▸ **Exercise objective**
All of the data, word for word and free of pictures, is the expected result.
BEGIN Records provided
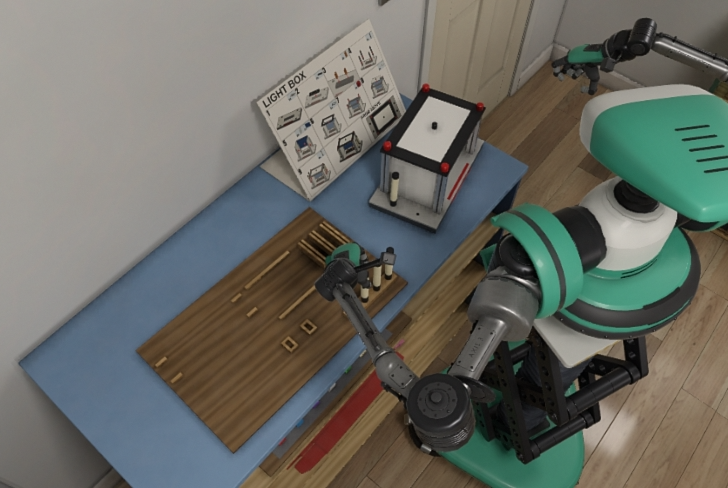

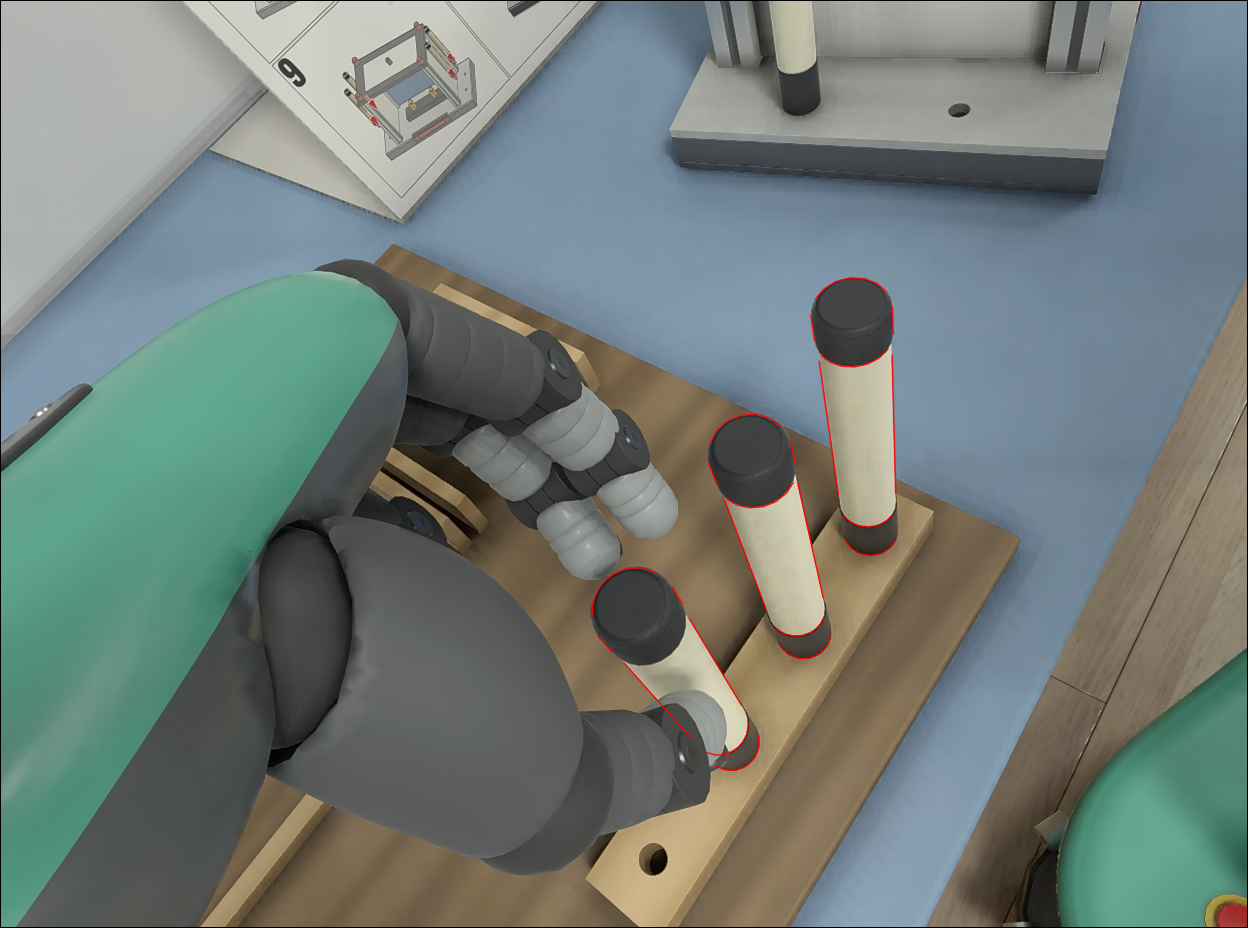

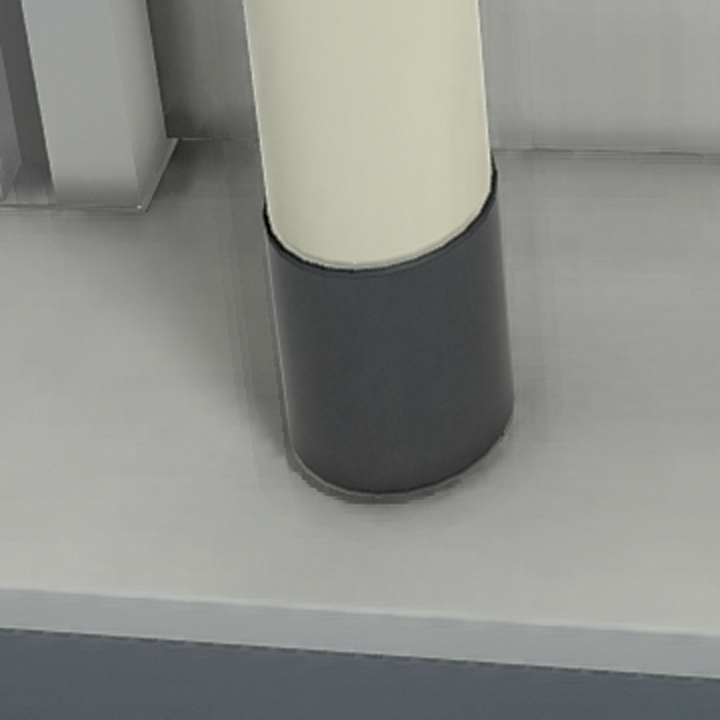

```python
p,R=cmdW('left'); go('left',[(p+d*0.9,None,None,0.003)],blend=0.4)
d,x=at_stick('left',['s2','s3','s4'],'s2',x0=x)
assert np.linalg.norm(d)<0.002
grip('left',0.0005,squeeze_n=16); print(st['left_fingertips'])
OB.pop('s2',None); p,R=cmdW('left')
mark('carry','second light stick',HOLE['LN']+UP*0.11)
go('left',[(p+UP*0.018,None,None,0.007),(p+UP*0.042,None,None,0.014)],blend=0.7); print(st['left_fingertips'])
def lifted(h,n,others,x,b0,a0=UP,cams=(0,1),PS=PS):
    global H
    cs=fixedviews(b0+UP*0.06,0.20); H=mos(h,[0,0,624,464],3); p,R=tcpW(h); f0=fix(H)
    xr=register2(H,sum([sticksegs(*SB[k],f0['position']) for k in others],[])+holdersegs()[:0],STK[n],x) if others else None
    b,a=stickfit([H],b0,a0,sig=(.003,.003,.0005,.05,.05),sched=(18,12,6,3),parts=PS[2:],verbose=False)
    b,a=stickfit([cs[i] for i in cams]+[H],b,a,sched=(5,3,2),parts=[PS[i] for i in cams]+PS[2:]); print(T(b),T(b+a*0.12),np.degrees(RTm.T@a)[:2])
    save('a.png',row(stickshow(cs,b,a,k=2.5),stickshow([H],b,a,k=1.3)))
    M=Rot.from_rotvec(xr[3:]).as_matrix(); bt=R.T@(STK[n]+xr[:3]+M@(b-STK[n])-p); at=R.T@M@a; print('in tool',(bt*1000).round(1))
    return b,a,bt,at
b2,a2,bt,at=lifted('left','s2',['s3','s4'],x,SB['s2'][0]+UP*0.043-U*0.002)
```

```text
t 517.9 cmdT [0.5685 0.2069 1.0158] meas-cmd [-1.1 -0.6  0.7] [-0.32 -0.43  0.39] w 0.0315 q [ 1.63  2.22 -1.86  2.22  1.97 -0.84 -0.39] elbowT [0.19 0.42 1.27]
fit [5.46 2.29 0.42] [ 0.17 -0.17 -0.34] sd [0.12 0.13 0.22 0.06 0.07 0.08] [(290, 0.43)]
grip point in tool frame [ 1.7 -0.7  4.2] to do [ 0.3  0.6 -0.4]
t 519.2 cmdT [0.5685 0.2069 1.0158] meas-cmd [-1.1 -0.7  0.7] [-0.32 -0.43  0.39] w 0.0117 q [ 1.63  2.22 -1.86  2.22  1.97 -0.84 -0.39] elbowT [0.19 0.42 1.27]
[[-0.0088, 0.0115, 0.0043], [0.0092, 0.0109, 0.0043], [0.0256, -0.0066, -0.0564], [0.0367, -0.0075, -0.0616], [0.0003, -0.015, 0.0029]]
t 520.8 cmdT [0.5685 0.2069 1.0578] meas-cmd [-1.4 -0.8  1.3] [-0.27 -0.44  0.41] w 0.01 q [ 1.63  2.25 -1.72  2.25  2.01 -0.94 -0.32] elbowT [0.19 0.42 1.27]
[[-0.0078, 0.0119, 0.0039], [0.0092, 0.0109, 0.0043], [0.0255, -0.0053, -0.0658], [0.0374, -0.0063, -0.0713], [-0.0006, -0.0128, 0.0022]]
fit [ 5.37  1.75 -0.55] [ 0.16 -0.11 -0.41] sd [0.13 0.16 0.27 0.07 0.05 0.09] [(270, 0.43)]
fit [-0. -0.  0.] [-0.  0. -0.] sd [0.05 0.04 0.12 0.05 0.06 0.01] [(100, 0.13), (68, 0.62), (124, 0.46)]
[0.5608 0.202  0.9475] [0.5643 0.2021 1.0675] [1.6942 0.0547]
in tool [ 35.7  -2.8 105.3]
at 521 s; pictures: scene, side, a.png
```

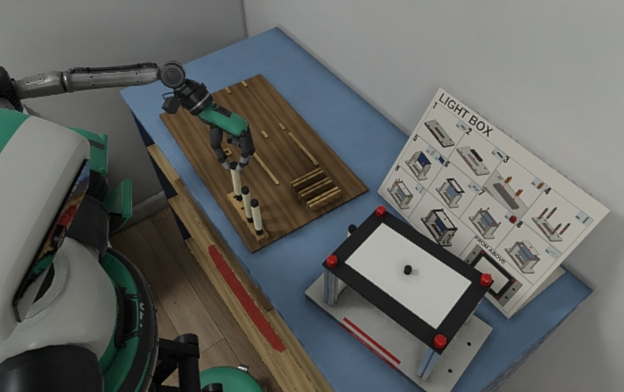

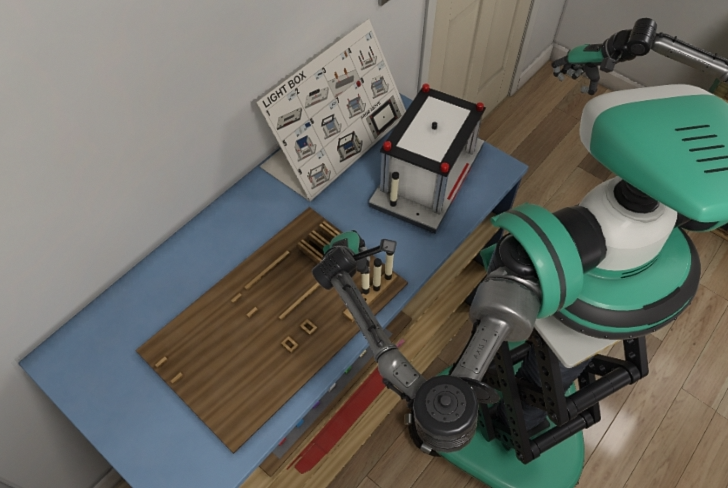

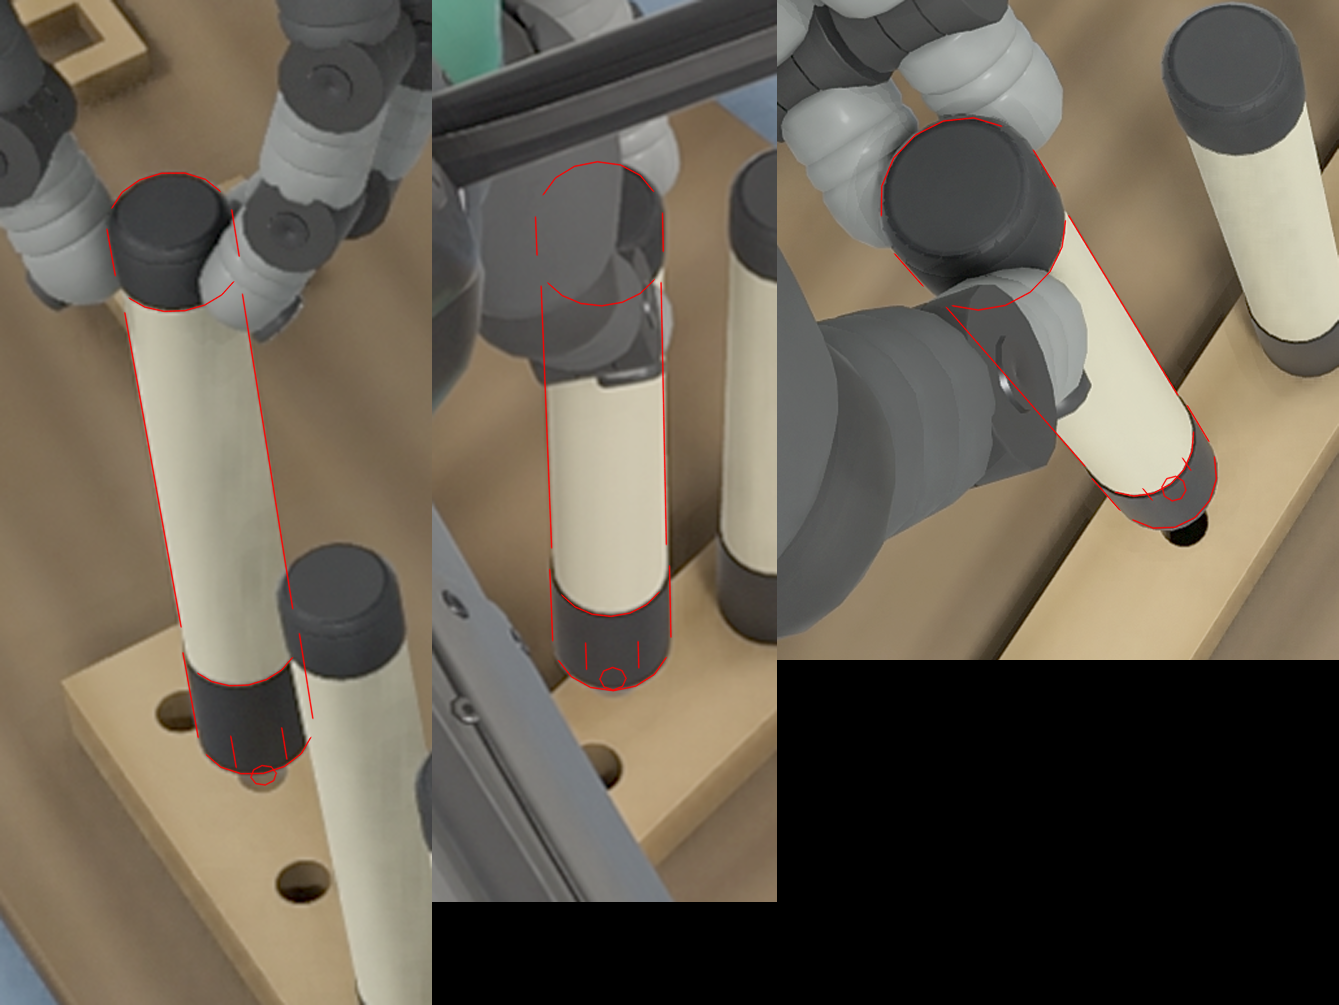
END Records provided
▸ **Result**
```python
p,R=cmdW('left'); go('left',[(p+d*0.9,None,None,0.003)],blend=0.4)
d,x=at_stick('left',['s2','s3','s4'],'s2',x0=x)
assert np.linalg.norm(d)<0.002
grip('left',0.0005,squeeze_n=16); print(st['left_fingertips'])
OB.pop('s2',None); p,R=cmdW('left')
mark('carry','second light stick',HOLE['LN']+UP*0.11)
go('left',[(p+UP*0.018,None,None,0.007),(p+UP*0.042,None,None,0.014)],blend=0.7); print(st['left_fingertips'])
def lifted(h,n,others,x,b0,a0=UP,cams=(0,1),PS=PS):
    global H
    cs=fixedviews(b0+UP*0.06,0.20); H=mos(h,[0,0,624,464],3); p,R=tcpW(h); f0=fix(H)
    xr=register2(H,sum([sticksegs(*SB[k],f0['position']) for k in others],[])+holdersegs()[:0],STK[n],x) if others else None
    b,a=stickfit([H],b0,a0,sig=(.003,.003,.0005,.05,.05),sched=(18,12,6,3),parts=PS[2:],verbose=False)
    b,a=stickfit([cs[i] for i in cams]+[H],b,a,sched=(5,3,2),parts=[PS[i] for i in cams]+PS[2:]); print(T(b),T(b+a*0.12),np.degrees(RTm.T@a)[:2])
    save('a.png',row(stickshow(cs,b,a,k=2.5),stickshow([H],b,a,k=1.3)))
    M=Rot.from_rotvec(xr[3:]).as_matrix(); bt=R.T@(STK[n]+xr[:3]+M@(b-STK[n])-p); at=R.T@M@a; print('in tool',(bt*1000).round(1))
    return b,a,bt,at
b2,a2,bt,at=lifted('left','s2',['s3','s4'],x,SB['s2'][0]+UP*0.043-U*0.002)
```

```text
t 517.9 cmdT [0.5685 0.2069 1.0158] meas-cmd [-1.1 -0.6  0.7] [-0.32 -0.43  0.39] w 0.0315 q [ 1.63  2.22 -1.86  2.22  1.97 -0.84 -0.39] elbowT [0.19 0.42 1.27]
fit [5.46 2.29 0.42] [ 0.17 -0.17 -0.34] sd [0.12 0.13 0.22 0.06 0.07 0.08] [(290, 0.43)]
grip point in tool frame [ 1.7 -0.7  4.2] to do [ 0.3  0.6 -0.4]
t 519.2 cmdT [0.5685 0.2069 1.0158] meas-cmd [-1.1 -0.7  0.7] [-0.32 -0.43  0.39] w 0.0117 q [ 1.63  2.22 -1.86  2.22  1.97 -0.84 -0.39] elbowT [0.19 0.42 1.27]
[[-0.0088, 0.0115, 0.0043], [0.0092, 0.0109, 0.0043], [0.0256, -0.0066, -0.0564], [0.0367, -0.0075, -0.0616], [0.0003, -0.015, 0.0029]]
t 520.8 cmdT [0.5685 0.2069 1.0578] meas-cmd [-1.4 -0.8  1.3] [-0.27 -0.44  0.41] w 0.01 q [ 1.63  2.25 -1.72  2.25  2.01 -0.94 -0.32] elbowT [0.19 0.42 1.27]
[[-0.0078, 0.0119, 0.0039], [0.0092, 0.0109, 0.0043], [0.0255, -0.0053, -0.0658], [0.0374, -0.0063, -0.0713], [-0.0006, -0.0128, 0.0022]]
fit [ 5.37  1.75 -0.55] [ 0.16 -0.11 -0.41] sd [0.13 0.16 0.27 0.07 0.05 0.09] [(270, 0.43)]
fit [-0. -0.  0.] [-0.  0. -0.] sd [0.05 0.04 0.12 0.05 0.06 0.01] [(100, 0.13), (68, 0.62), (124, 0.46)]
[0.5608 0.202  0.9475] [0.5643 0.2021 1.0675] [1.6942 0.0547]
in tool [ 35.7  -2.8 105.3]
at 521 s; pictures: scene, side, a.png
```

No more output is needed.